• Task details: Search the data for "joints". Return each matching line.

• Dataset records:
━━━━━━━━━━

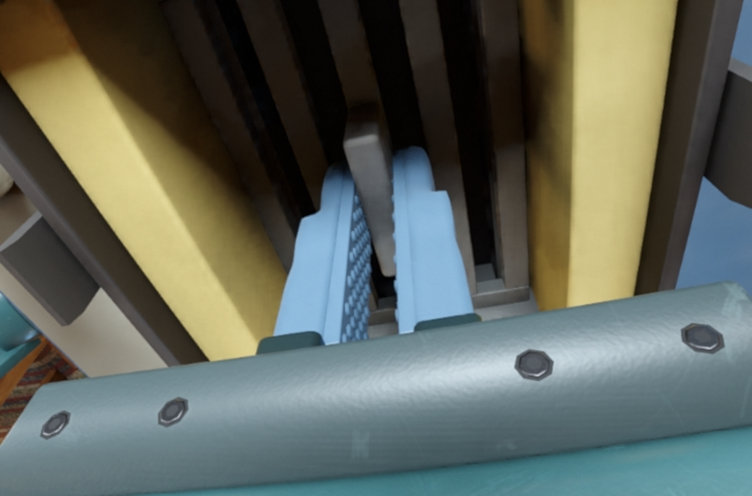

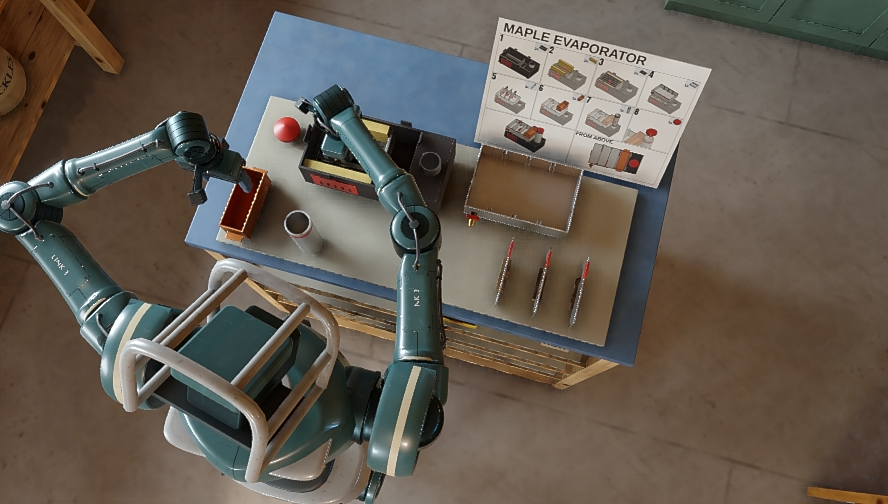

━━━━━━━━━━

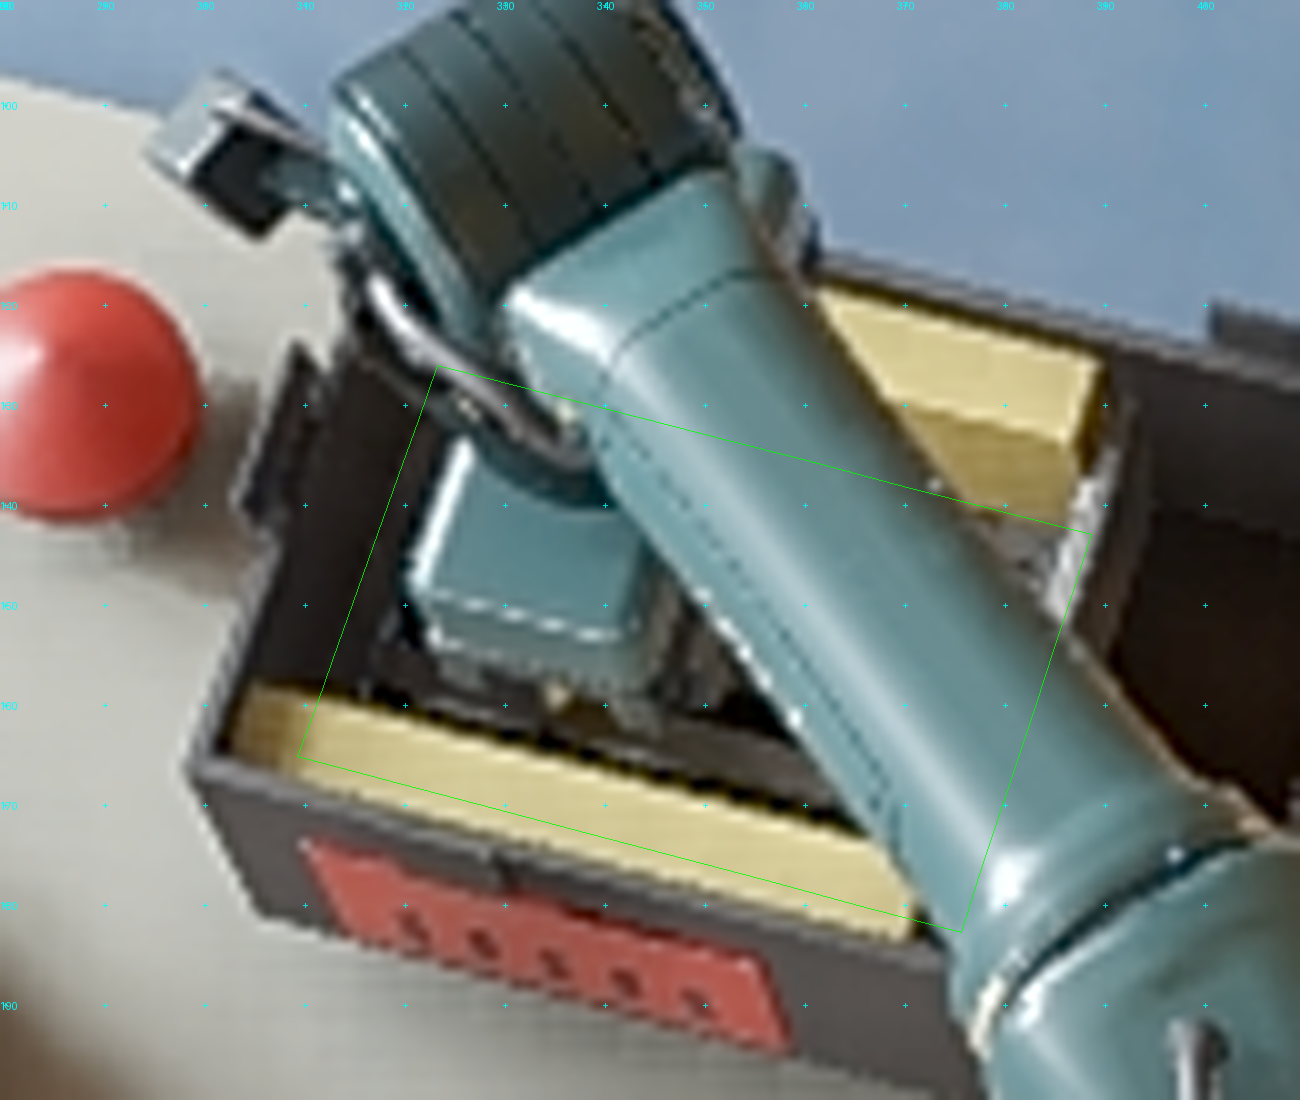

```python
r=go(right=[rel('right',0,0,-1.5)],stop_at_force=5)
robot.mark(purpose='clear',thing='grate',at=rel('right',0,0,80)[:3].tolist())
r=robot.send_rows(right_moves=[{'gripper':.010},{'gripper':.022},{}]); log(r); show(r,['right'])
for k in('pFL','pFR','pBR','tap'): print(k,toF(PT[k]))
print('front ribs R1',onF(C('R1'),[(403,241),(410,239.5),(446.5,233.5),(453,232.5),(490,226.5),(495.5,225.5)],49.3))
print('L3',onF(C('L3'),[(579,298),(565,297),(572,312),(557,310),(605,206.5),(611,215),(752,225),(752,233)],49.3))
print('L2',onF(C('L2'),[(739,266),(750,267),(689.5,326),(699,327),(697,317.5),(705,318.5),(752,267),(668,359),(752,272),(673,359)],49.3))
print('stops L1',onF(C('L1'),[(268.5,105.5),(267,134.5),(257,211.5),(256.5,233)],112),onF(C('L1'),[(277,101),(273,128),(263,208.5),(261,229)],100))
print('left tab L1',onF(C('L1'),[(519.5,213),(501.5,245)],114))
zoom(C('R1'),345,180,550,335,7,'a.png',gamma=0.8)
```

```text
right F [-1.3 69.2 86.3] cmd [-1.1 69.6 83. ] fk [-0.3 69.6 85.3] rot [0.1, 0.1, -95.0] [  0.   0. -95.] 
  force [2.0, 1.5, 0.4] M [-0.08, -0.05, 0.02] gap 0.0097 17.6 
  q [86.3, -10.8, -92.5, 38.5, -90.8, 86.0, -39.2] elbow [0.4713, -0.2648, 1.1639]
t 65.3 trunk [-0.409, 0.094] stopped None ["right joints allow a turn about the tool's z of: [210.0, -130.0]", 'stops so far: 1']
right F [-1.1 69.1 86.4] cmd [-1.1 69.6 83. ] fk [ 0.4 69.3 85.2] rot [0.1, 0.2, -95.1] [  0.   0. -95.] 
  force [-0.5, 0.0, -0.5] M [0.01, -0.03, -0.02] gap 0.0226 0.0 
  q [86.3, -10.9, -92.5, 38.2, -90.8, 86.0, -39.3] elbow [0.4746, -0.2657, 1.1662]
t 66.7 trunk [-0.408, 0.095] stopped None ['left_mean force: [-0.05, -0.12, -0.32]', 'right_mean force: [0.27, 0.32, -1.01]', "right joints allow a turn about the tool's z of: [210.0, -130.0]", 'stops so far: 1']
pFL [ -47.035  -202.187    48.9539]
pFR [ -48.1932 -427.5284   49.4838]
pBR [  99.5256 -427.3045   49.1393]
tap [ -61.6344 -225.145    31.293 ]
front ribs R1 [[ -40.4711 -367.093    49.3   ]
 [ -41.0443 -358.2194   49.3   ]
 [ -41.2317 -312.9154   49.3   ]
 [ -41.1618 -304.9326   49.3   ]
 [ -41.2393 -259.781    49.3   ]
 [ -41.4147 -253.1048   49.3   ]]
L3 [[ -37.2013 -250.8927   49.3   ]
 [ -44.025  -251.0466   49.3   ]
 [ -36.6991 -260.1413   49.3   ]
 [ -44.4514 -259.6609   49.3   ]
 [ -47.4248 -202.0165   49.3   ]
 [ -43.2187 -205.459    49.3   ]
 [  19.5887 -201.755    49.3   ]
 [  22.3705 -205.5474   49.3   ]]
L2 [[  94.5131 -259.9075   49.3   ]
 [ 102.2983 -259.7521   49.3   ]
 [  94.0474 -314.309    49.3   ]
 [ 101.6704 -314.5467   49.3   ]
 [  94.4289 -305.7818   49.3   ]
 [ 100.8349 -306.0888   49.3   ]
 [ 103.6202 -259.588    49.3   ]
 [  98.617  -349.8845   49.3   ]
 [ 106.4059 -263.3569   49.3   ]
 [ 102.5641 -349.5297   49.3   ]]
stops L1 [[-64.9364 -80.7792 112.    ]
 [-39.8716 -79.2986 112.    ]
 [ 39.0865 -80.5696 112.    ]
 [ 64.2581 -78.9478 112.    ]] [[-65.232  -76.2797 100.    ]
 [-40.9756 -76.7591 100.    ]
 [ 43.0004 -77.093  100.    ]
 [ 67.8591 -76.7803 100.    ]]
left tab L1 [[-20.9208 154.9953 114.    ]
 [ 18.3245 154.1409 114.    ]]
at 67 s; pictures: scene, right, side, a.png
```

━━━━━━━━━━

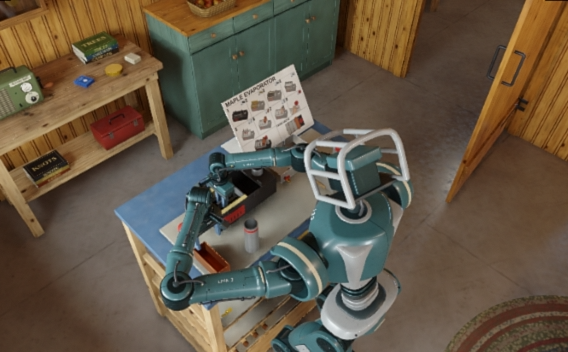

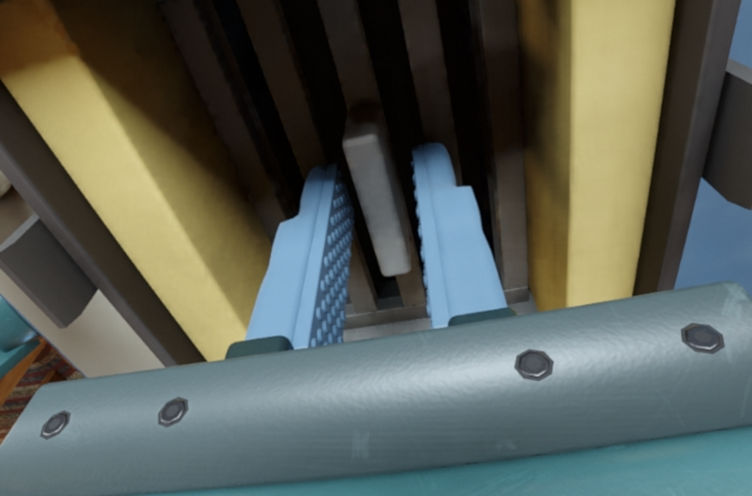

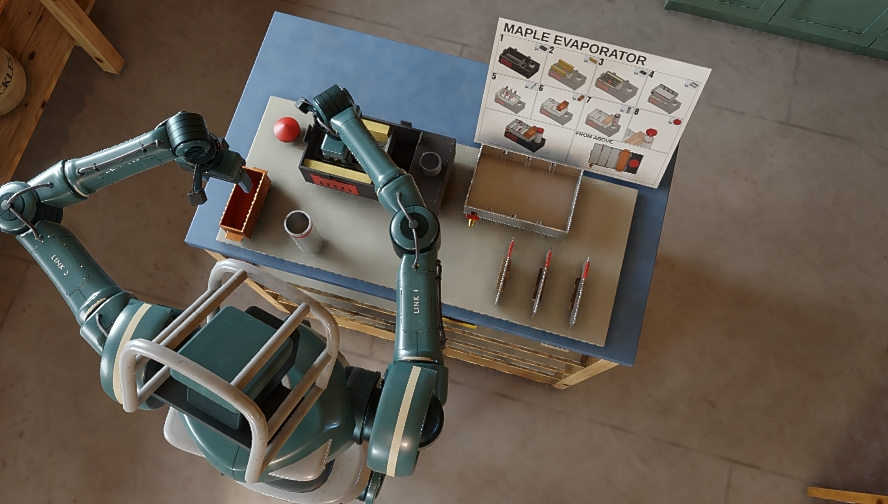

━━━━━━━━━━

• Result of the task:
t 65.3 trunk [-0.409, 0.094] stopped None ["right joints allow a turn about the tool's z of: [210.0, -130.0]", 'stops so far: 1']
t 66.7 trunk [-0.408, 0.095] stopped None ['left_mean force: [-0.05, -0.12, -0.32]', 'right_mean force: [0.27, 0.32, -1.01]', "right joints allow a turn about the tool's z of: [210.0, -130.0]", 'stops so far: 1']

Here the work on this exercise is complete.